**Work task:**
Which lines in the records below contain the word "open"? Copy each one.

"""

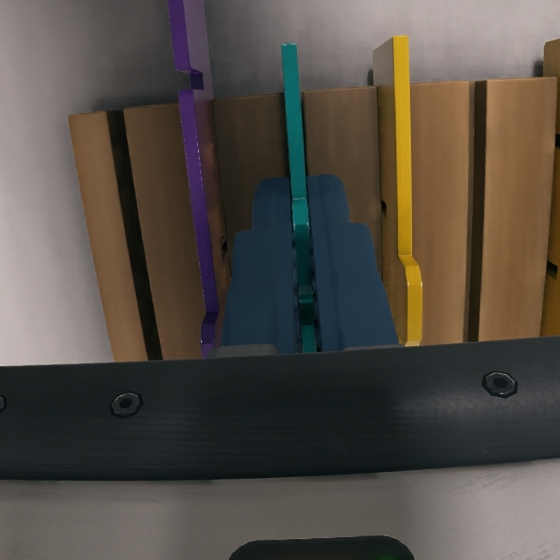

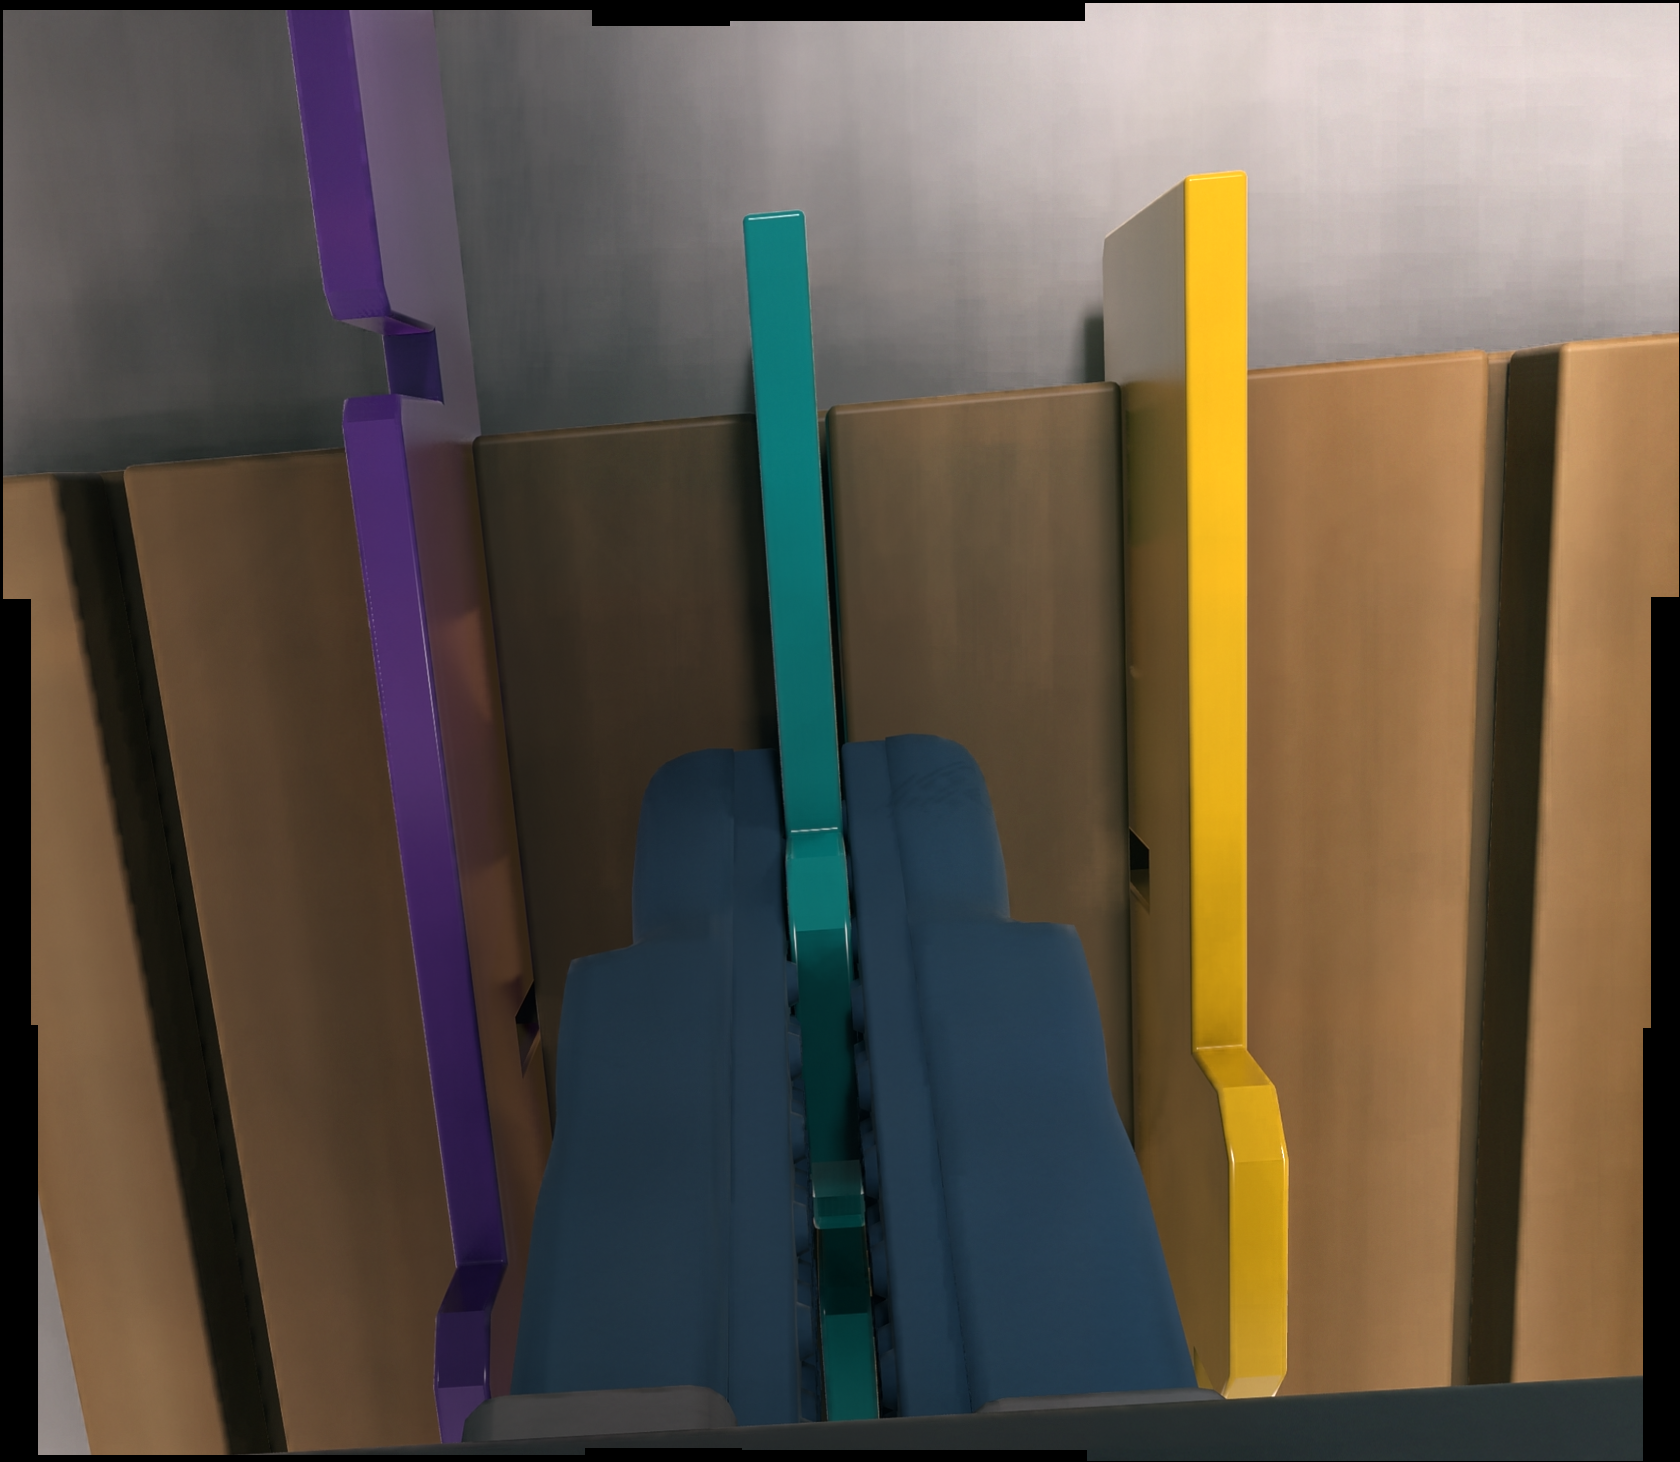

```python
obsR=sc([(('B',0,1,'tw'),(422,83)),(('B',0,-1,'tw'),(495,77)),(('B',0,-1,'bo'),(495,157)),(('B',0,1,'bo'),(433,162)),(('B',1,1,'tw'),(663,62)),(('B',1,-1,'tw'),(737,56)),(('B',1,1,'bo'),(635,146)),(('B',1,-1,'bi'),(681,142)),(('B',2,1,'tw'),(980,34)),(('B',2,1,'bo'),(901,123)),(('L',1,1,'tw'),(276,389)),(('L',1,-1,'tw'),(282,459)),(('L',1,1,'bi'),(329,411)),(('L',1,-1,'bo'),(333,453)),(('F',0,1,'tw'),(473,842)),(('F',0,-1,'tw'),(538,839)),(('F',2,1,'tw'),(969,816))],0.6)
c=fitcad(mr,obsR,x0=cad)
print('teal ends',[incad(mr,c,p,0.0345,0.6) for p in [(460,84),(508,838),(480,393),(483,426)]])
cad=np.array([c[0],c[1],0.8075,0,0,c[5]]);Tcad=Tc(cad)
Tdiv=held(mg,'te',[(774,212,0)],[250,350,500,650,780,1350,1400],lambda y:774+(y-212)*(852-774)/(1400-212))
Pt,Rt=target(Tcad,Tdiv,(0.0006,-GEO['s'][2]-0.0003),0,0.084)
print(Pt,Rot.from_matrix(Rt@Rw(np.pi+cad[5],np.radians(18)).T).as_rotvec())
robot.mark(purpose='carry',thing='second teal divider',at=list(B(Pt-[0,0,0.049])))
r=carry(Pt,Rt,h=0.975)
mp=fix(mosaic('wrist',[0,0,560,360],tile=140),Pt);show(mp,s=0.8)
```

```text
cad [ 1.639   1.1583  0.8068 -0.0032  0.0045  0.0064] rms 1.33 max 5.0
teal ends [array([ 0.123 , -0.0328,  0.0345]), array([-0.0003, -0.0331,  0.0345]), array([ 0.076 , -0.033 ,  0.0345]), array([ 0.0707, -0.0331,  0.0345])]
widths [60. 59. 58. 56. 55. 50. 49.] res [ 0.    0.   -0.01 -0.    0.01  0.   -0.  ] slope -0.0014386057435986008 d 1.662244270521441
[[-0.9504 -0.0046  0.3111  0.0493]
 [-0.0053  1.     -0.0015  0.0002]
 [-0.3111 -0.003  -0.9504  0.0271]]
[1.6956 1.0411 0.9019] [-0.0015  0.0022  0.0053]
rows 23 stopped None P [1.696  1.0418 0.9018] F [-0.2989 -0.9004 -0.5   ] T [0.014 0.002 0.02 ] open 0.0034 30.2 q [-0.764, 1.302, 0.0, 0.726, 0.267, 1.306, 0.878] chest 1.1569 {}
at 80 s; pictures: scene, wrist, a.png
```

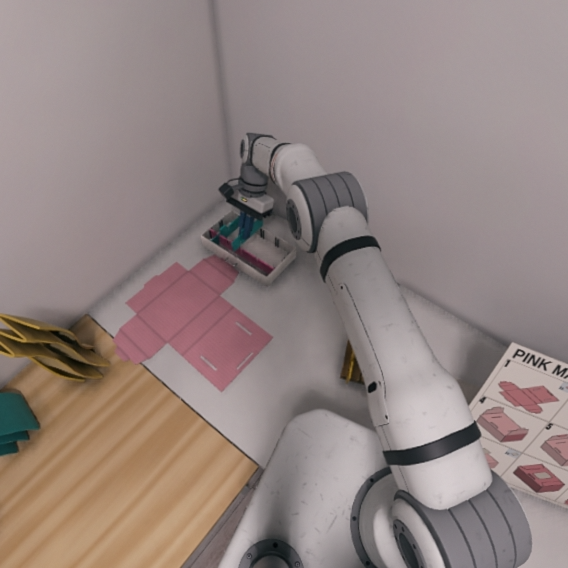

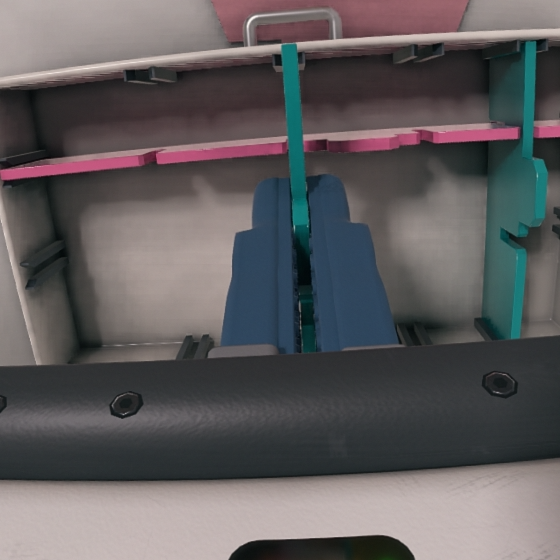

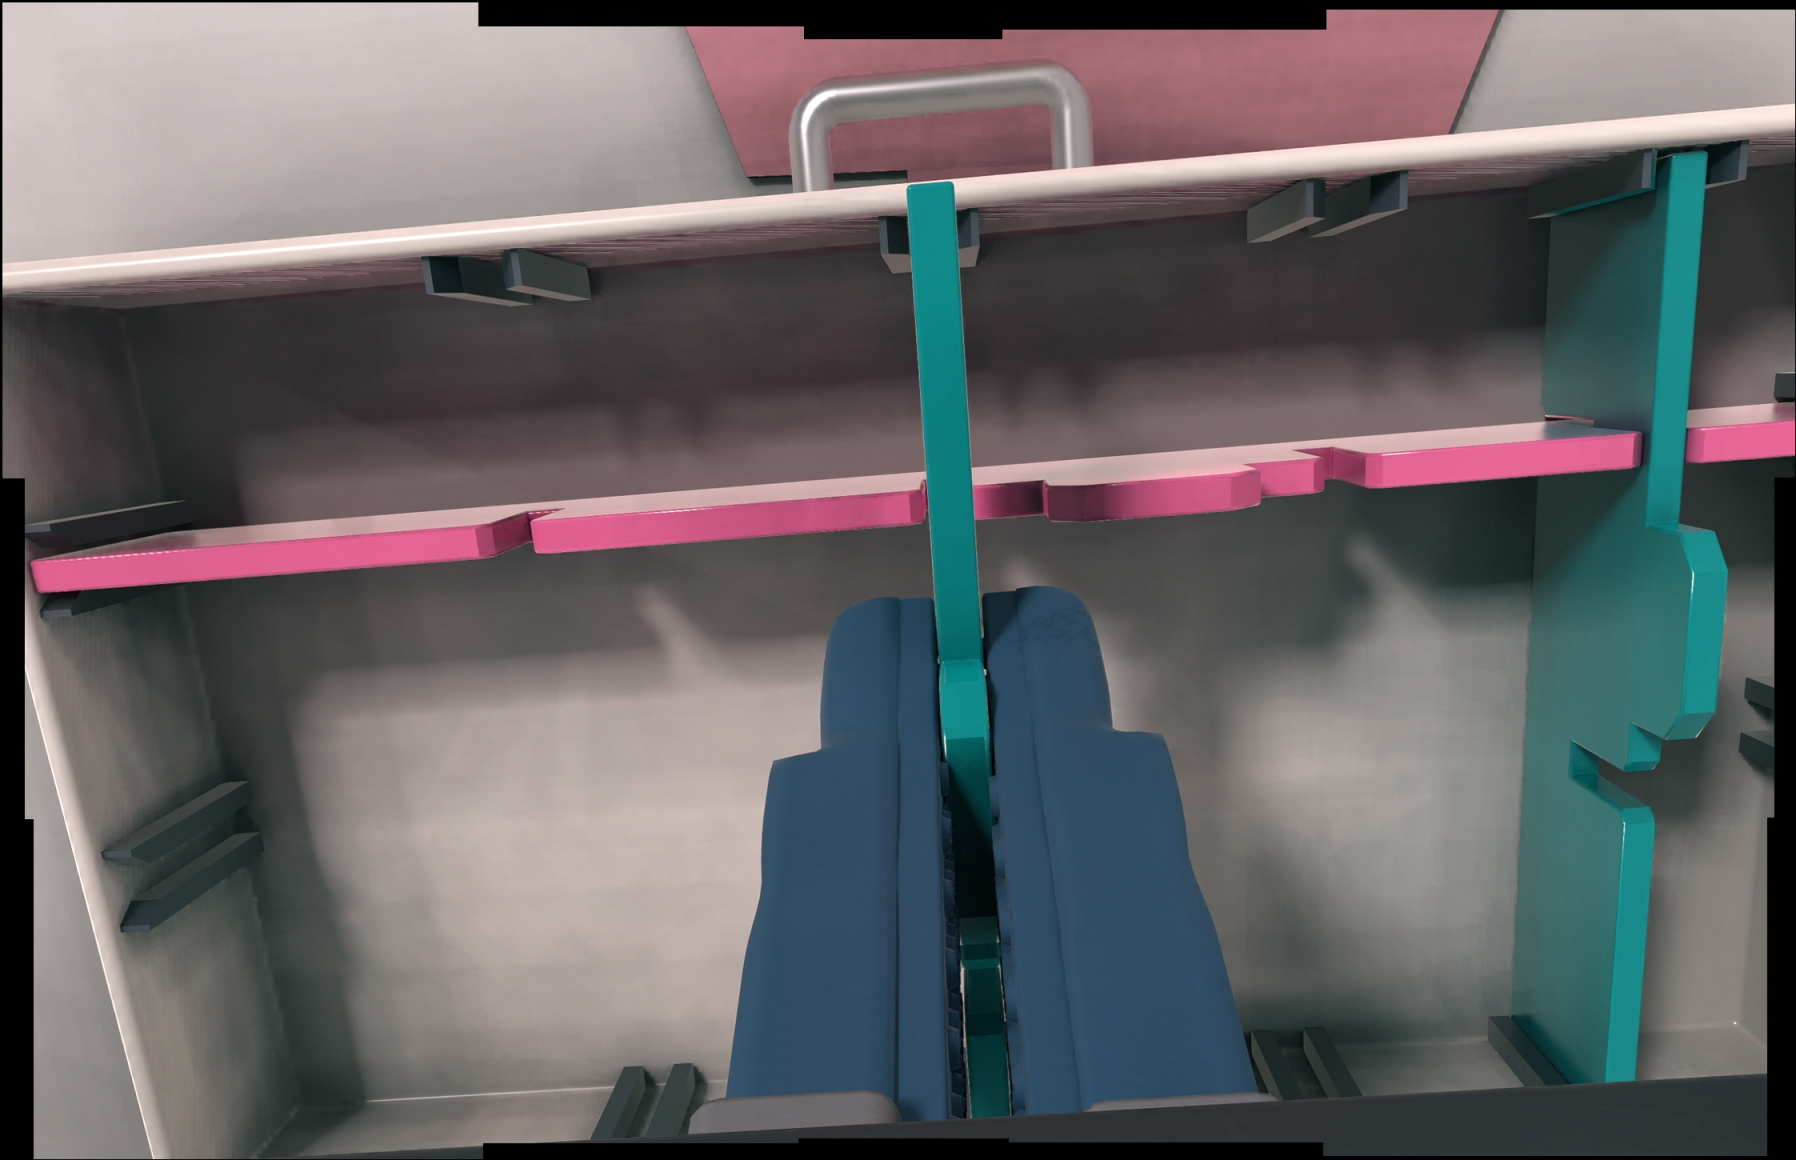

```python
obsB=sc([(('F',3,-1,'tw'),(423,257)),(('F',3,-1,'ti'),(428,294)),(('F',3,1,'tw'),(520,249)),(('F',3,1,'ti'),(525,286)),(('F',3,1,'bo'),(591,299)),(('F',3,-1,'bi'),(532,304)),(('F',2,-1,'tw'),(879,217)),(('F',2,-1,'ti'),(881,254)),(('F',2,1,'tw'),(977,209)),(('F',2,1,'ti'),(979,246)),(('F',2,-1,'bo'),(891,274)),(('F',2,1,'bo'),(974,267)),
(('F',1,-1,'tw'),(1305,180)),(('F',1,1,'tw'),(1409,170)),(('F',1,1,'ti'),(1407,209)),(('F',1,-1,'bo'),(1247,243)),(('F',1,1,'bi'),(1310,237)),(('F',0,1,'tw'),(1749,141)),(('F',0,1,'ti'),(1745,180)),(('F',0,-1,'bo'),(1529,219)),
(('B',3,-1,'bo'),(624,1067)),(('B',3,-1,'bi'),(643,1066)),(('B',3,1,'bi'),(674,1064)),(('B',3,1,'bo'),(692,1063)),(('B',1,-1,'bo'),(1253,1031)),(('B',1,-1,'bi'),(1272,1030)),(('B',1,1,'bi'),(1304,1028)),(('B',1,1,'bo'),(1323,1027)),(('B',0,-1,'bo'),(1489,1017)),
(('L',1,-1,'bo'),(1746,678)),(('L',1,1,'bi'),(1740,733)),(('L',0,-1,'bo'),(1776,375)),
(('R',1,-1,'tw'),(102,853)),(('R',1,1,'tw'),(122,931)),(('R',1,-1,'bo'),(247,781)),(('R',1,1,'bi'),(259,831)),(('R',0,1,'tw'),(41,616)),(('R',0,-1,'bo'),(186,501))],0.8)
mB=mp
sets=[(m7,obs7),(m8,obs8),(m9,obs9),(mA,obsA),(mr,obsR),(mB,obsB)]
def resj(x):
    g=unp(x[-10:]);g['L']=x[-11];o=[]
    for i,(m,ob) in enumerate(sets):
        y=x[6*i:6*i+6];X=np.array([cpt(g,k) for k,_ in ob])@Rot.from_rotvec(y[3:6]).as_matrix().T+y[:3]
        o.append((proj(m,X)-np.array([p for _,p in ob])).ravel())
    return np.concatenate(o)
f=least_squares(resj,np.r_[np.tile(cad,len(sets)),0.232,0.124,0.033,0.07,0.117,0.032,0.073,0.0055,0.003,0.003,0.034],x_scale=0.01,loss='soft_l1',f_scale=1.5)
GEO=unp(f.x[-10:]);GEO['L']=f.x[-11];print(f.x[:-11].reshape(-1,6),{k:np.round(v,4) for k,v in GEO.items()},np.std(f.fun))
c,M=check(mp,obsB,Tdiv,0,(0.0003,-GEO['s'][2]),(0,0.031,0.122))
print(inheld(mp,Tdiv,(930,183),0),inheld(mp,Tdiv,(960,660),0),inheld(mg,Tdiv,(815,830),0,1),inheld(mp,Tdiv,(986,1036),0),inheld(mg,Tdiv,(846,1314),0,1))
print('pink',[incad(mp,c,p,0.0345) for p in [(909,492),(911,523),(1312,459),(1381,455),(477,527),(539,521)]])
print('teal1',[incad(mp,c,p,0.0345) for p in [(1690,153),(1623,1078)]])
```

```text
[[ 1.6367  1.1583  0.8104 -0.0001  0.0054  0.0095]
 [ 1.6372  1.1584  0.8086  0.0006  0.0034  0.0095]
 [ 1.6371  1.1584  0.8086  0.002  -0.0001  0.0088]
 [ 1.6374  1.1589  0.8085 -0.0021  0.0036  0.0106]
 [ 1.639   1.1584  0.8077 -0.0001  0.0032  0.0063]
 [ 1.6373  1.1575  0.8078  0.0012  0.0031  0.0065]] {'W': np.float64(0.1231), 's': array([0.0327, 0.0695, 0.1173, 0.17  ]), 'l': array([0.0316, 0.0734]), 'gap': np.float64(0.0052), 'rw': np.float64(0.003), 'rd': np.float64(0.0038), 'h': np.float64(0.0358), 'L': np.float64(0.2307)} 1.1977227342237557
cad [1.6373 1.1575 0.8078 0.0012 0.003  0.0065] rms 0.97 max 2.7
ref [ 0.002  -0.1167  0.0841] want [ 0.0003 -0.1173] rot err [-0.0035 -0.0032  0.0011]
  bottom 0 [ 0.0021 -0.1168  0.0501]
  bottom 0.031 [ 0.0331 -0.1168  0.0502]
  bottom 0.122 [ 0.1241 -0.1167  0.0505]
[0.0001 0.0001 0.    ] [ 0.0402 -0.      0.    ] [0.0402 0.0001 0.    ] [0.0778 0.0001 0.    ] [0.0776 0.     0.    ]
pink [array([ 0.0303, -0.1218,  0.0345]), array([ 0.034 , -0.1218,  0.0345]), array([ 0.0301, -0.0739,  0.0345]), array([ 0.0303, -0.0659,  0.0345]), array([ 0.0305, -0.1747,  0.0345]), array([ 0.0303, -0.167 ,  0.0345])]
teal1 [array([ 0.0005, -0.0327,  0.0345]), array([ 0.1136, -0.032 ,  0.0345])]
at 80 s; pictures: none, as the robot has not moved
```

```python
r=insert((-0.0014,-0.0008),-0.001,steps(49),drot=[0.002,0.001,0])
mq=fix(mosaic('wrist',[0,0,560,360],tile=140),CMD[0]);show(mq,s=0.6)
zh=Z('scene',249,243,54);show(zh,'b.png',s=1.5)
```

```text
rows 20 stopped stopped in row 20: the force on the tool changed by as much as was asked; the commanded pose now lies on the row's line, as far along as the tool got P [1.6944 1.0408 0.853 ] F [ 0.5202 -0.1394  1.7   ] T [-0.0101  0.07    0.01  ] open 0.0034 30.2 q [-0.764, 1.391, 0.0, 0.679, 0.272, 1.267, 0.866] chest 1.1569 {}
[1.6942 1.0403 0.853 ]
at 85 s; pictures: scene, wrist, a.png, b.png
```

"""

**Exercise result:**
rows 23 stopped None P [1.696  1.0418 0.9018] F [-0.2989 -0.9004 -0.5   ] T [0.014 0.002 0.02 ] open 0.0034 30.2 q [-0.764, 1.302, 0.0, 0.726, 0.267, 1.306, 0.878] chest 1.1569 {}
rows 20 stopped stopped in row 20: the force on the tool changed by as much as was asked; the commanded pose now lies on the row's line, as far along as the tool got P [1.6944 1.0408 0.853 ] F [ 0.5202 -0.1394  1.7   ] T [-0.0101  0.07    0.01  ] open 0.0034 30.2 q [-0.764, 1.391, 0.0, 0.679, 0.272, 1.267, 0.866] chest 1.1569 {}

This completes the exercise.